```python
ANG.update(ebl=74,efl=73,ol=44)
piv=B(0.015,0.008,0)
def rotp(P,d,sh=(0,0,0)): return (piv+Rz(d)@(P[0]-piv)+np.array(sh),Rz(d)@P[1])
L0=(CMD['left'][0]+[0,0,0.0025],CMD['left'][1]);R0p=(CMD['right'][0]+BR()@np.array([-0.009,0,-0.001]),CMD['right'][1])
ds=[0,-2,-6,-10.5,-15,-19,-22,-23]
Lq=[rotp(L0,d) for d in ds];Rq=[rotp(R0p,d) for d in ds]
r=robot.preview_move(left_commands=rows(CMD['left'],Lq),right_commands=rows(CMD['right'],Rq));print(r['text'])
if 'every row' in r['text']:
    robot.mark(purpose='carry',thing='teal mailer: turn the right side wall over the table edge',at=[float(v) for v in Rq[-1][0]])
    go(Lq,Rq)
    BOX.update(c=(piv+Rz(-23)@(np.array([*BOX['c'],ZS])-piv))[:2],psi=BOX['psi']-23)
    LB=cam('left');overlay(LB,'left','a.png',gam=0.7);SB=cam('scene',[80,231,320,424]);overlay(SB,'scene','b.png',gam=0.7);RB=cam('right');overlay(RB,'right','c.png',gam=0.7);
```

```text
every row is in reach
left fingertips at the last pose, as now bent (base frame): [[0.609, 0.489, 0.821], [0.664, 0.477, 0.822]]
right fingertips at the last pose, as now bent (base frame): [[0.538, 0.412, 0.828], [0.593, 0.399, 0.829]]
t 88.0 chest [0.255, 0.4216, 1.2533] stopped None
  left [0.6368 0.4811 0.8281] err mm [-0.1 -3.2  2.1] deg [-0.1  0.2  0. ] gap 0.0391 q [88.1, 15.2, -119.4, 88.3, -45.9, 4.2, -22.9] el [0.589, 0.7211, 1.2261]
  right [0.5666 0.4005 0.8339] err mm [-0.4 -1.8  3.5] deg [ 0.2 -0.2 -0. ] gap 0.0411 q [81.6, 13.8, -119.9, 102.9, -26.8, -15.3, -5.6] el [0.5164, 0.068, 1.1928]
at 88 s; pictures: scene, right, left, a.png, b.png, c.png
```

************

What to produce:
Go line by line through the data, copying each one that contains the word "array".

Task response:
def rotp(P,d,sh=(0,0,0)): return (piv+Rz(d)@(P[0]-piv)+np.array(sh),Rz(d)@P[1])
L0=(CMD['left'][0]+[0,0,0.0025],CMD['left'][1]);R0p=(CMD['right'][0]+BR()@np.array([-0.009,0,-0.001]),CMD['right'][1])
    BOX.update(c=(piv+Rz(-23)@(np.array([*BOX['c'],ZS])-piv))[:2],psi=BOX['psi']-23)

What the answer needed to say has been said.